Quanto al caso Di NT la sentenza ha fatto applicazione di un diverso corollario del principio enunciato di identità dell'elemento oggettivo - diversità di quello soggettivo, che significa le distinte ragioni di incriminazione di cui agli artt. 393 e 629 CPP, e cioè che "si tratta di estorsione allorché il terzo incaricato dell'esazione del credito non si limiti ad una negotiorum gestio, bensì agisca anche e soprattutto per il perseguimento di propri autonomi interessi illeciti (Cass., sez. 2^, 4681/97)". Così formulato, in particolare per quell'"anche e soprattutto", troppo legati al fatto nella massimazione, il principio appare inadeguato al caso. Di più, in effetti, il lemma chiave è "mandato" non "gestione di negozio".
Giova osservare che astrattamente, la pretesa esercitata quale mandatario per il cd. recupero crediti è in sè lecita, e sono ipoteticamente irrilevanti per la configurazione del reato di estorsione i patti interni con il mandante. Sennonché è stato ricostruito in fatto che D'GO ha tradito il mandato, ottenendo in proprio e trattenendo i titoli rilasciatigli dal debitore e da sua moglie (per inciso è perciò anche manifestamente infondato l'argomento che, non essendo i titoli denaro contante, si possa parlare solo di tentata estorsione).
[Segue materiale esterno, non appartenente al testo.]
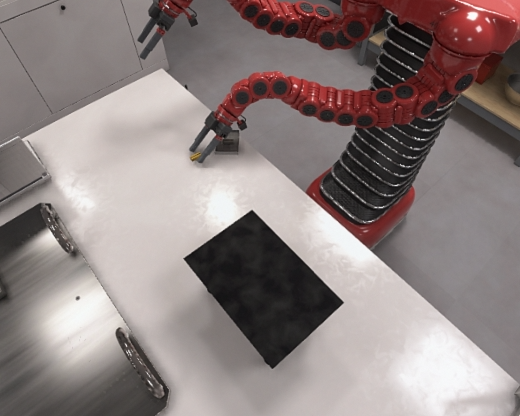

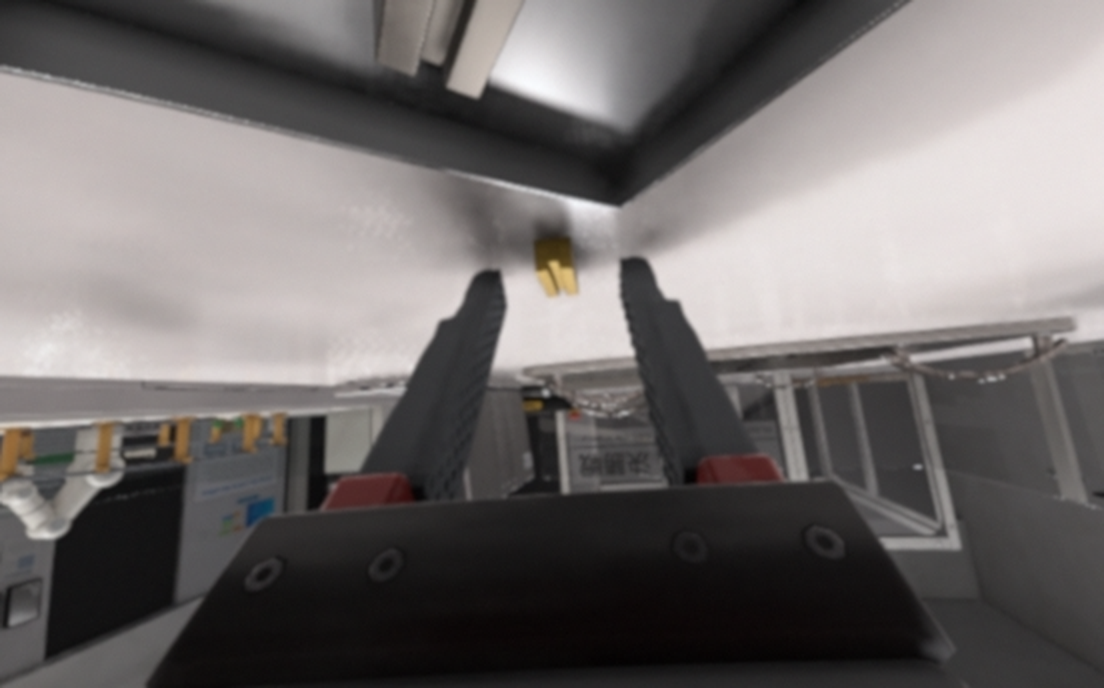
Questo comportamento invero non è conforme alla causa fiduciaria, che rende lecita la pretesa, e significa l'obiettivo di un profitto personale ingiusto. In sintesi il principio va così formulato: il fine del mandatario di ottenere in proprio la prestazione debitoria, quali che siano i patti interni tra lui ed il creditore che gli affidi il recupero del suo credito, esclude la causa fiduciaria che giustifica la pretesa, onde se il mandatario consegue tale obiettivo proprio e come tale ingiusto con minaccia, commette estorsione e non esercizio arbitrario delle proprie ragioni.
In questa luce, l'esorbitanza o mancata giustificazione dell'entità della richiesta di compenso al mandante sono meri elementi sintomatici della causa scoeleris che, incontestati nei ricorsi, confermano la correttezza di motivazione. Pertanto i motivi circa le estorsioni, di FI e di D'GO, sono tutti infondati.
È altresì infondato l'ultimo circa (a pena: altro è la continuazione che implica, in ragione dell'ideazione unitaria di più reati, ove riconosciuta, il beneficio del cumulo giuridico, altro la reiterazione per se stessa, cioè come fatto storico, delle condotte criminose, che è un indice di capacità criminale, da adottarsi per la determinazione della stessa pena base, in caso di continuazione. Non vì è dunque la sostenuta contraddizione in punto di pena.
P.Q.M.
dichiara inammissibile il ricorso di AL, e rigetta quelli di D'GO e FI: condanna i ricorrenti in solido al pagamento delle spose del procedimento ed AL, inoltre, alla somma di Euro 500 alla cassa delle ammende.
Così deciso in Roma, il 12 luglio 2002.